THE PLAZA THEATRE under Stewart and Everett opened on August 26,1968 as a 530-seat single screen theatre with Walter Matthau and Jack Lemmon in Neil Simon’s “THE ODD COUPLE”…..basically the cinema had the same architectural design as the Parkwood Theatre in Wilson which opened the same year as this one. Was twinned in 1975 as the PLAZA CINEMA 1 & 2 with a second auditorium added on to the original auditorium with 325 seats,making the total to 855. By late-1977 or early-1978 it expanded to three screens renamed the PLAZA CINEMA 1-2-3 under Stewart and Everett where the original auditorium was carved into two sections keeping the second auditorium intact for bigger presentations adding on 340 seats making the total seating capacity of 1,195 seats. Carmike Cinemas acquired the PLAZA TRIPLE THEATRES in 1986 after it’s acquisition of Stewart and Everett.
raysson:
In case you need to make necessary corrections,let me remind you that the PLAZA THEATRE or the PLAZA CINEMA was NEVER EVER an ULTRAVISION theatre! This needs to be seriously corrected!!!

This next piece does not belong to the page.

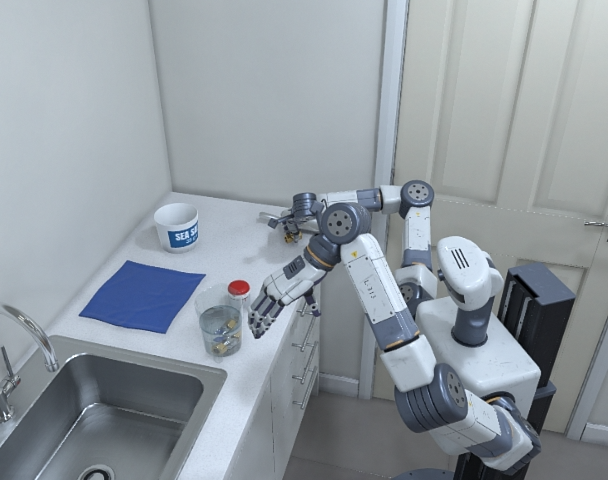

For the record….the only ULTRAVISION that was East of Raleigh was in Jacksonville for the Cardinal Theatre and just to let you know Greenville NEVER EVER had an ULTRAVISION theatre in that city!!!!
A Mellow Mushroom pizza restaurant is now located on the site of the Plaza Cinema 3 (the final name of this theater). Despite the official address of 714 Greenville Boulevard SE, it was actually located on Charles Boulevard at the entrance to the JCPenney parking lot (where Mellow Mushroom is now).